Reducing livestock would not only contribute to fighting global warming, but would also contribute to food security, the speakers noted.

They stressed that a third of all cereal and over 90% of the soya beans grown today are used to feed 20 billion livestock, despite the growing number of hungry people in the world. 

"It take 10 kilos of feed grain to produce one kilo of beef," said Pachauri.

Health benefits

Furthermore, Alan Dangour, public health nutritionist at the London School of Hygiene and Tropical Medicine, argued that reduced meat consumption would lead to health benefits as well. He said that international dietary science shows that excess consumption of meat and dairy is related to poor health outcomes. This is particularly true for adults, he said, highlighting the increased risk of cardio-vascular diseases (CDV) caused by saturated fats. 

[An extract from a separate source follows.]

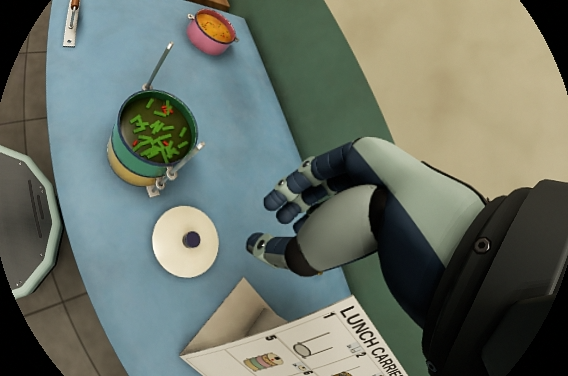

Citing a UK study, Dangour said that if livestock were to be reduced by 30% in the UK, there would be a substantial decrease (17%) in adult premature deaths due to CDV and a £20 billion reduction in yearly healthcare costs.

Changing behaviour

Asked how people could be convinced to change their behaviour, McCartney referred to other tough behavioural changes that have taken place and said that eating less meat "would not be any harder than those". 

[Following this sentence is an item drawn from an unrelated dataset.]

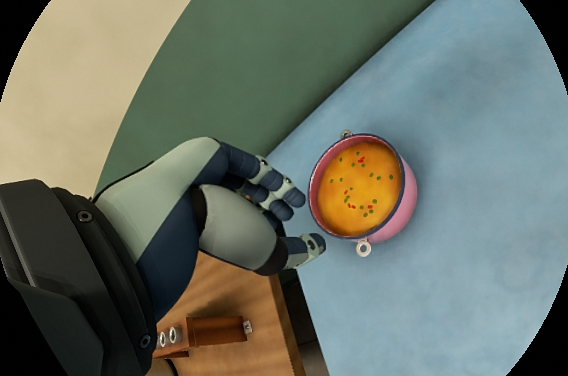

"We did not recycle before – now we do. At first, we rejected hybrid cars and now they are becoming popular. Banning smoking in public places to protect passive smokers also faced great resistance and now we have such bans," McCartney said.

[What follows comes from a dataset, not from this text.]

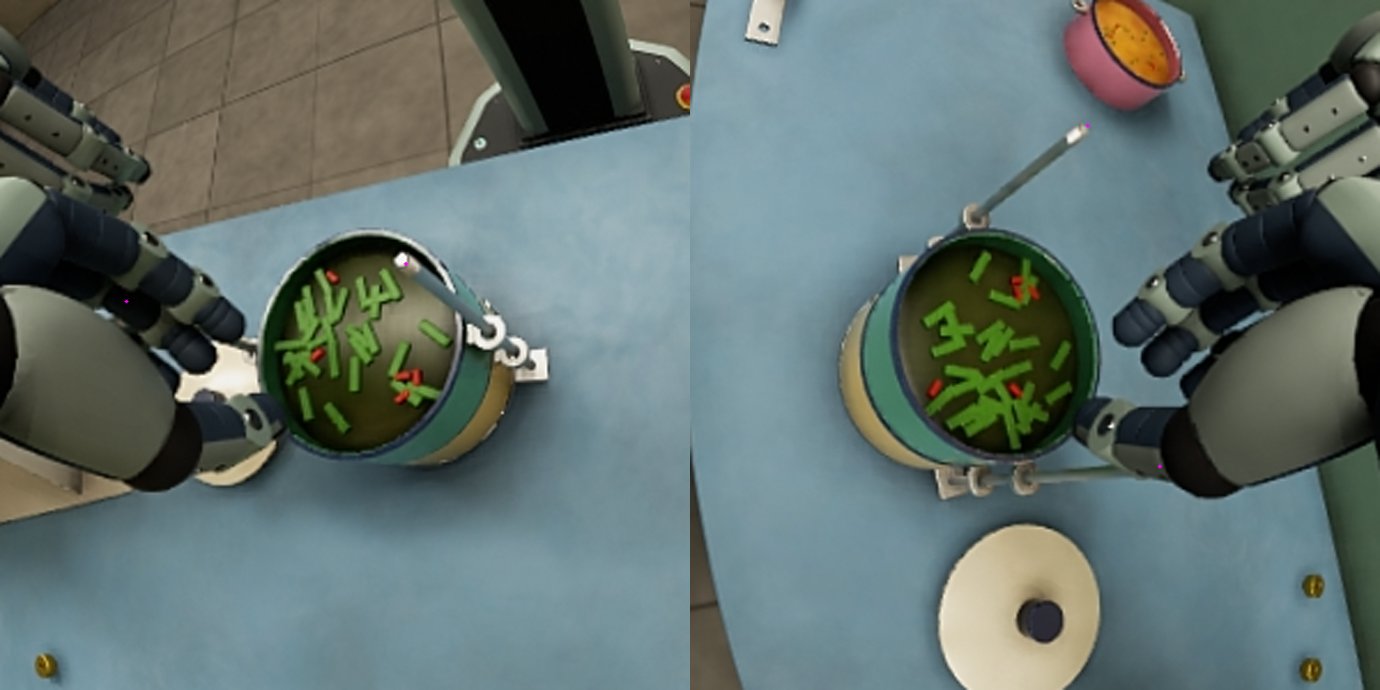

"A new ethical issue [climate change] has arisen and meat eating is no longer a personal choice but one that will affect the whole planet," he went on, describing a recent Swedish initiative to add carbon labels to food products as a good example of such guidance. 

Increasing the price of meat

Asked whether increased taxing of meat products would be a way to induce changes in behaviour, as is already being done on the transport sector, Pachauri said that "a tax would make a lot of sense," but that one should not wait for such measures to change eating habits. 

Olivier De Schutter also noted that the "modes of food consumption in rich countries have huge negative externalities that are not accounted in the prize of food". 

Their views were echoed by Irish MEP Mairead McGuinness (EPP), who believes that "we don't pay enough for our food, nor to our farmers," forcing farmers "to produce more to earn less".

In 2006, the United Nations Food and Agriculture Organisation (FAO) estimated that 18% of annual worldwide greenhouse gases (GHGs) are attributable to cattle, buffalo, sheep, goats, camels, pigs and poultry. 

Meanwhile, a recent Worldwatch Institute paper drafted by World Bank environmental experts argues that the level of GHG emissions linked to livestock production have been underestimated or simply overlooked. The report argues that when GHGs from across the whole lifecycle and supply chain of animals are taken into account, the percentage raises to a total of 51% of all annual emissions caused by humans (EURACTIV 23/10/09). 

A recent report by the European Commission's Joint Research Centre shows that meat and dairy products contribute on average 24% to the environmental impact of total final consumption in the EU 27, while constituting only 6% of the economic value. The main improvement options identified lie in agricultural production and food management by households (avoidance of food wastage), and are related to power savings. 

The main direct climate impact of the beef and dairy industry is methane produced by enteric fermentation from cattle. Methane is said to be over 20 times more powerful a greenhouse gas than carbon dioxide.

Swedish guidelines for climate-friendly food choices were published in summer 2009. Developed by the Swedish authorities, the guidelines recommend citizens to reduce their meat and rice consumption as a way of reducing greenhouse gas emissions (EURACTIV 22/06/09).